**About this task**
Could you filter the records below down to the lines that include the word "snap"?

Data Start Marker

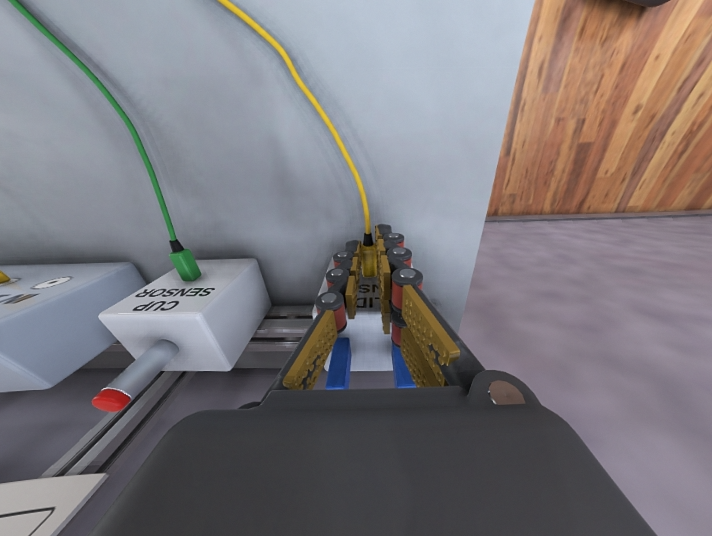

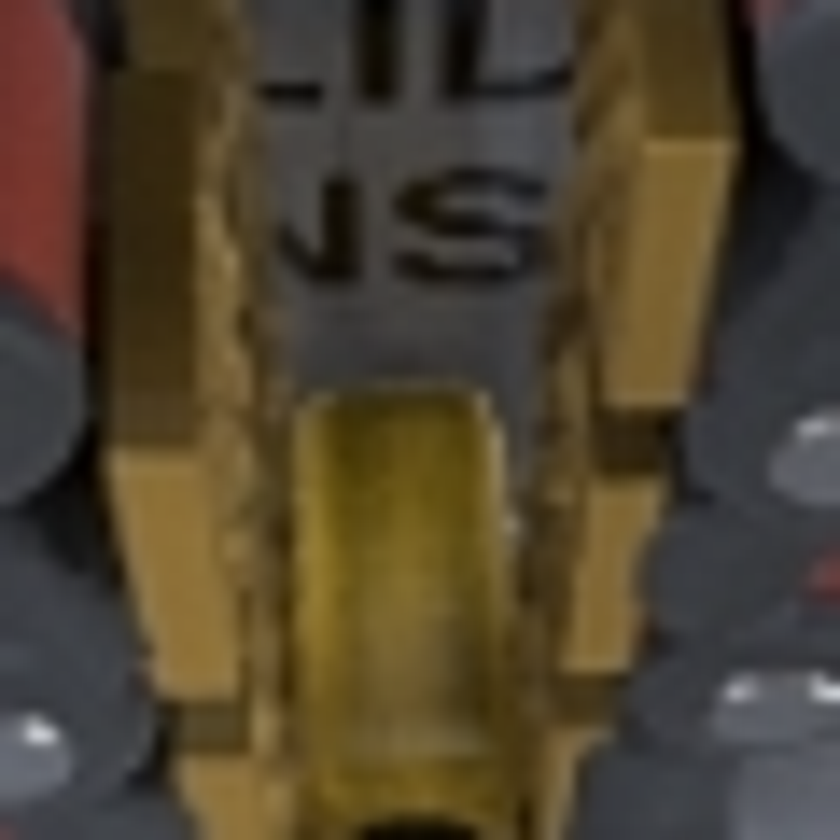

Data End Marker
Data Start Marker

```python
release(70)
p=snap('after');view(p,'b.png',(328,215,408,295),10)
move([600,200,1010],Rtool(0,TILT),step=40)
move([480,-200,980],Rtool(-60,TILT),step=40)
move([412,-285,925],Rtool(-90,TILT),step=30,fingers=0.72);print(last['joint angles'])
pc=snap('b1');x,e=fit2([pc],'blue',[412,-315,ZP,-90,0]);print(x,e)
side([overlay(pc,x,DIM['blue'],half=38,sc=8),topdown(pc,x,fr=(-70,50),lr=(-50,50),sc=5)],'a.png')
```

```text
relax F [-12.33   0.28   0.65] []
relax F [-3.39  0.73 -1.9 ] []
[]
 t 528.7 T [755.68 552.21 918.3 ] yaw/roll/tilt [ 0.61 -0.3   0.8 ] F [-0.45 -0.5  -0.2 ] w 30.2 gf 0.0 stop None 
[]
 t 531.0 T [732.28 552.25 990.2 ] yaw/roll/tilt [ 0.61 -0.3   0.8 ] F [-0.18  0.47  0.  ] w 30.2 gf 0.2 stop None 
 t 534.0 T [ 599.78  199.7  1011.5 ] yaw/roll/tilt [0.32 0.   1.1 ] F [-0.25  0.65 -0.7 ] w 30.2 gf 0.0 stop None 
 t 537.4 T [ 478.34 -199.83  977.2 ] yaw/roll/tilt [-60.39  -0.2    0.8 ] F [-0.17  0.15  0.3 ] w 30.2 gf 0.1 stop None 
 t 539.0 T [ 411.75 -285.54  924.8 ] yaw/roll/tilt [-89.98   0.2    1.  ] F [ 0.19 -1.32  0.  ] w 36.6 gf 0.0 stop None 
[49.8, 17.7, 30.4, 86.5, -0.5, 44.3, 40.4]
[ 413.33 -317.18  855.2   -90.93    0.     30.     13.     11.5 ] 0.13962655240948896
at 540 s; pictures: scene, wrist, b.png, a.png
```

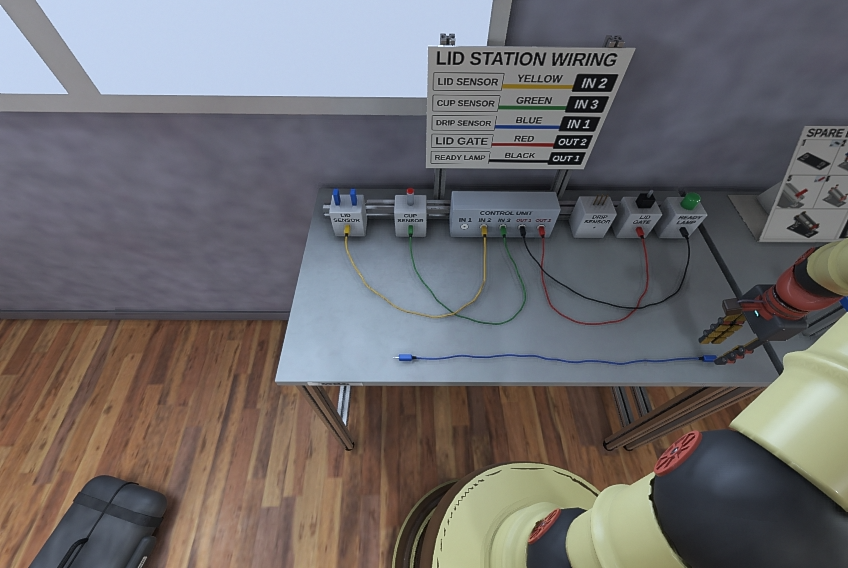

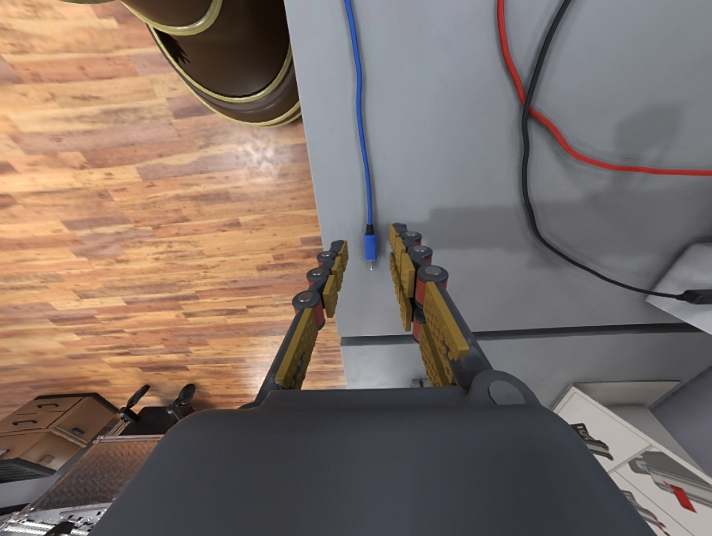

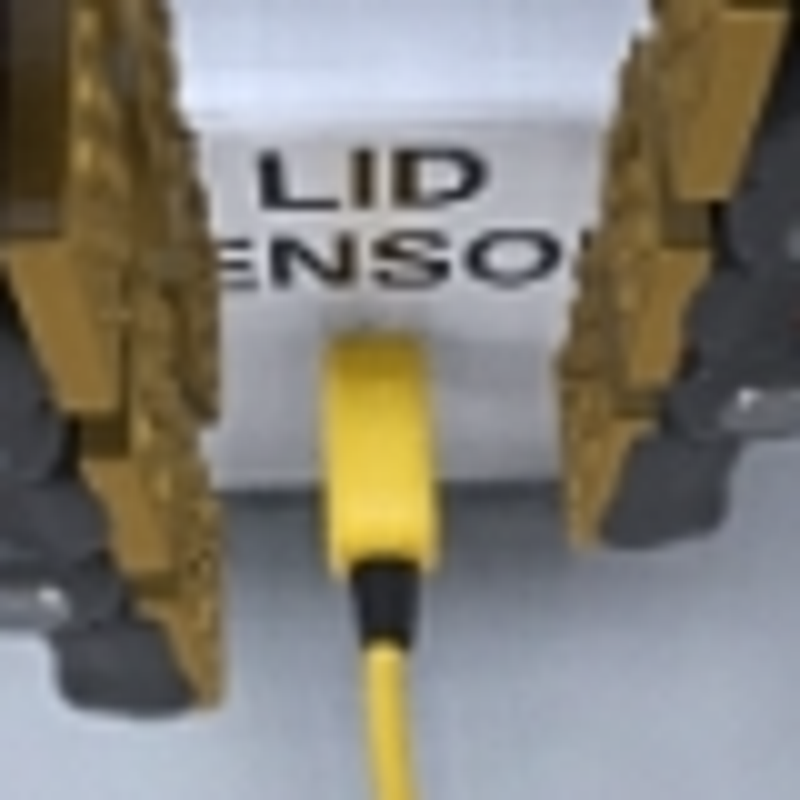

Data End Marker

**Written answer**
p=snap('after');view(p,'b.png',(328,215,408,295),10)
pc=snap('b1');x,e=fit2([pc],'blue',[412,-315,ZP,-90,0]);print(x,e)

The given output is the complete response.